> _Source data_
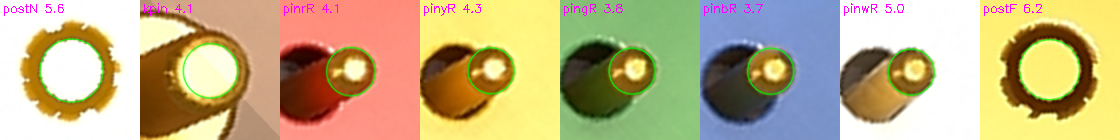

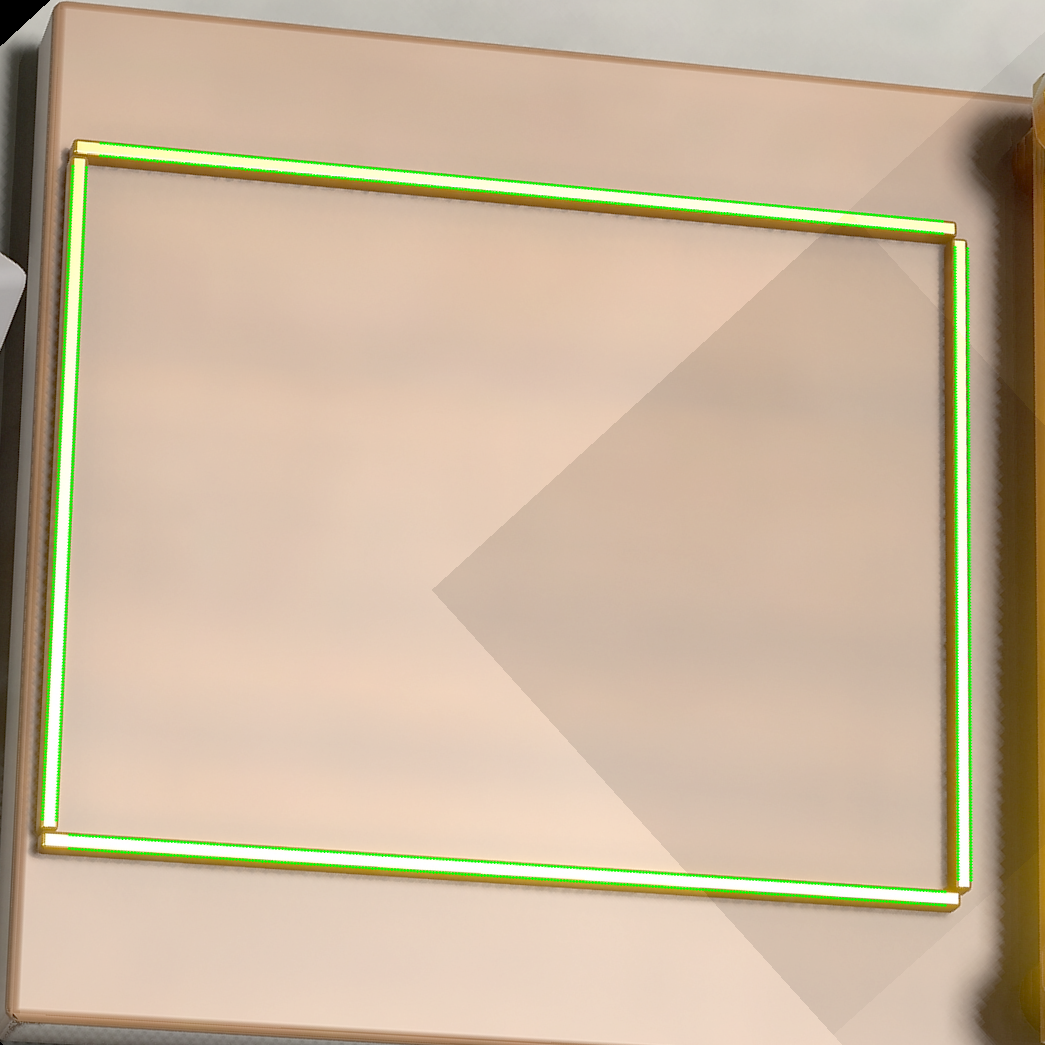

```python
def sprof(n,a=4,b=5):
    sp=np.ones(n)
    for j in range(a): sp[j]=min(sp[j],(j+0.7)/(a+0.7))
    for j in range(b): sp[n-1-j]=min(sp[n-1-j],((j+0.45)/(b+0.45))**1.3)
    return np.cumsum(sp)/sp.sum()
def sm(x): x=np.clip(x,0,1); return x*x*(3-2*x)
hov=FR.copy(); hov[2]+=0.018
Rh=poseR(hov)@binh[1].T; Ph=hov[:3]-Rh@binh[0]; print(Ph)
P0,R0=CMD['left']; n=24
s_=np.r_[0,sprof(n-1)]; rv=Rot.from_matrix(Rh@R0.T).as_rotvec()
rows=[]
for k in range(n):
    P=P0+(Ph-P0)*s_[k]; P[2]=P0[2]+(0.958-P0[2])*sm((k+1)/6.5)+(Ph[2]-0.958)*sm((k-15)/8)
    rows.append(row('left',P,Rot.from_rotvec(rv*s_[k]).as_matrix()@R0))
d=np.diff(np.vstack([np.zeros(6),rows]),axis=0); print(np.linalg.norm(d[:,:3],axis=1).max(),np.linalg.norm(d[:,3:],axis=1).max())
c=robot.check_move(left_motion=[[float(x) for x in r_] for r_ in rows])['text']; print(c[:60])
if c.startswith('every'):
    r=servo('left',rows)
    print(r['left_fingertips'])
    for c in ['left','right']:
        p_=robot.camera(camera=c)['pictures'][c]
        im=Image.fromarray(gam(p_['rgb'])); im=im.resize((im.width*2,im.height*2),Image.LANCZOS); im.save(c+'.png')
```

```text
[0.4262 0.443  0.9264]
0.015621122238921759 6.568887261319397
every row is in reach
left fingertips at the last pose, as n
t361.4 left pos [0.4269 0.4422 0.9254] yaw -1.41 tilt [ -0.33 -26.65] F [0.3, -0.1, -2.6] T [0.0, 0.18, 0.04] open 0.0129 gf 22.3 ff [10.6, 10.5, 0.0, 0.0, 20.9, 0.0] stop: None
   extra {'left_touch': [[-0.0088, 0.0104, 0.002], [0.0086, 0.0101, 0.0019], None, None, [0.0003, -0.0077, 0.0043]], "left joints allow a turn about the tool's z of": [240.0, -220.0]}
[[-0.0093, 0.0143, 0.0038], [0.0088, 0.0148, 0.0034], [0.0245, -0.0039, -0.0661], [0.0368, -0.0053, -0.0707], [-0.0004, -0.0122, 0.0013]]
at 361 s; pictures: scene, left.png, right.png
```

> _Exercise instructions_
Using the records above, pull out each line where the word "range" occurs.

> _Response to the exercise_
    for j in range(a): sp[j]=min(sp[j],(j+0.7)/(a+0.7))
    for j in range(b): sp[n-1-j]=min(sp[n-1-j],((j+0.45)/(b+0.45))**1.3)
for k in range(n):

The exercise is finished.